C'est pour éviter une telle catastrophe, car ce serait sans nul doute une
catastrophe, que la fondation Rockefeller a accordé au centre de recherches
australien CAMBIA (Center for the Application for Molecular Biology to
International Agriculture) un don d'un million de dollars afin de mettre sur
pied un mécanisme comparable au modèle OpenSource, mais appliqué aux sciences
de la vie.

Le projet BIOS (Biological Innovation for Open Society) prônera le libre accès
aux biotechnologies et sera dirigé par des scientifiques de renom, dont
Richard Jefferson, le responsable du CAMBIA. Pour la petite histoire,
soulignons que Jefferson s'est fait connaître dans la communauté scientifique
pour avoir découvert une molécule permettant de repérer les gènes actifs dans
une cellule, Au lieu de vouloir tirer parti de cette innovation par un brevet
exclusif, Jefferson a donné les droits de son invention à plusieurs
laboratoires à but non lucratif tout en la vendant très cher aux grands
groupes industriels. Difficile de ne pas faire un parallèle avec les licences
Creative Commons («Partage ce que tu veux, et conserve tes droits sur le reste»).

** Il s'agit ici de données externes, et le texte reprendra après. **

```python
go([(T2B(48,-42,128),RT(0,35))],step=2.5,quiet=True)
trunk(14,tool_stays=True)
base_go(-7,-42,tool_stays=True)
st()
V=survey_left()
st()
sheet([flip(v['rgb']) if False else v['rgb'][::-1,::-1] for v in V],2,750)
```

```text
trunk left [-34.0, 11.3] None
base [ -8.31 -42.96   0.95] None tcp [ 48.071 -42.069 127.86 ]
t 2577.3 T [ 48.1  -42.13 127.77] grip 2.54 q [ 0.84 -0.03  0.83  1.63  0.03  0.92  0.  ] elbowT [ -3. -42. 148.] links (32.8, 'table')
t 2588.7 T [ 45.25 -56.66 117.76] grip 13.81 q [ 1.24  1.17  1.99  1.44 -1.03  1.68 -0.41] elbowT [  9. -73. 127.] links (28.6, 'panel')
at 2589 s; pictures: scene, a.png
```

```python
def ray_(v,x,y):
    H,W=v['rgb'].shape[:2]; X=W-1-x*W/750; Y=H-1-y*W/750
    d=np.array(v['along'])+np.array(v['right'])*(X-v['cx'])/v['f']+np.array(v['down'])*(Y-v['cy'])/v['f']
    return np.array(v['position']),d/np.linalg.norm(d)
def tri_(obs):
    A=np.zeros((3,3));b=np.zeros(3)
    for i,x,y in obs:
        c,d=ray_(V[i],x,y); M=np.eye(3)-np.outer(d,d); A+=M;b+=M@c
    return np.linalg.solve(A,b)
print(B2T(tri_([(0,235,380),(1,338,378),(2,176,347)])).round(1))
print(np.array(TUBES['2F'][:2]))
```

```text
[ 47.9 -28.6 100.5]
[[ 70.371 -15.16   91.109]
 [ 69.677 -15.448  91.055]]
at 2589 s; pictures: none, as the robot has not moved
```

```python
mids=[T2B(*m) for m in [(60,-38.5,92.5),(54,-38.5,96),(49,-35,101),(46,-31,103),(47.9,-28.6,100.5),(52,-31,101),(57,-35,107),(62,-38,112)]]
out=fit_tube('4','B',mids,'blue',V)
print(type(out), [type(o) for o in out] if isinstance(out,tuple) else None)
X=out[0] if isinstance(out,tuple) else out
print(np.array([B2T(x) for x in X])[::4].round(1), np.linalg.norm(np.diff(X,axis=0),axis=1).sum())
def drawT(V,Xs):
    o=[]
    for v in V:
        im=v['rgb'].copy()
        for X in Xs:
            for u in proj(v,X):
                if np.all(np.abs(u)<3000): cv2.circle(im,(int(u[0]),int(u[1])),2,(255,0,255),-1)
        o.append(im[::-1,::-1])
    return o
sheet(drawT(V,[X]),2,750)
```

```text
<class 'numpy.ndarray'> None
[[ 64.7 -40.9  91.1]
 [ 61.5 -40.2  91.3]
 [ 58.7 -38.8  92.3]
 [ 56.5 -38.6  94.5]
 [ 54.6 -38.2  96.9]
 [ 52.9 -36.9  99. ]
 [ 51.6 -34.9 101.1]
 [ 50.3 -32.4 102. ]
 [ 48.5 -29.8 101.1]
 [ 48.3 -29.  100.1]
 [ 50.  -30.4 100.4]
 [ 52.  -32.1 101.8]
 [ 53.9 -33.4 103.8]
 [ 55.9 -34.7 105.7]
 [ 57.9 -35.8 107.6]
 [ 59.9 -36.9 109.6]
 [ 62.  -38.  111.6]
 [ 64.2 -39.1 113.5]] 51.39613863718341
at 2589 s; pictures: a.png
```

Tout innovateur que soit le projet BIOS, je m'attends pourtant à voir surgir
d'autres projets de ce type au cours des prochaines années dans autant de
domaines d'activités. Je vais même prédire que d'ici quelques années, grâce à
la culture de réseau et à ces nouveaux outils que n'ont de cesse de créer des
créateurs de génie, une ou plusieurs découvertes scientifiques majeures seront
publiées en premier lieu sur Internet et sous une quelconque licence de type
Creative Commons ou OpenSource permettant à l'humanité entière d'en
bénéficier. Une révolution en cours ? Assurément.

Bref, pour les vingt prochaines années, je prédis que tout l'édifice sur
lequel s'est construit la propriété intellectuelle et le mécanisme des brevets
tels que nous les connaissons, sera revu de fond en comble.

Et c'est sur cette refonte que je nourris de grands espoirs.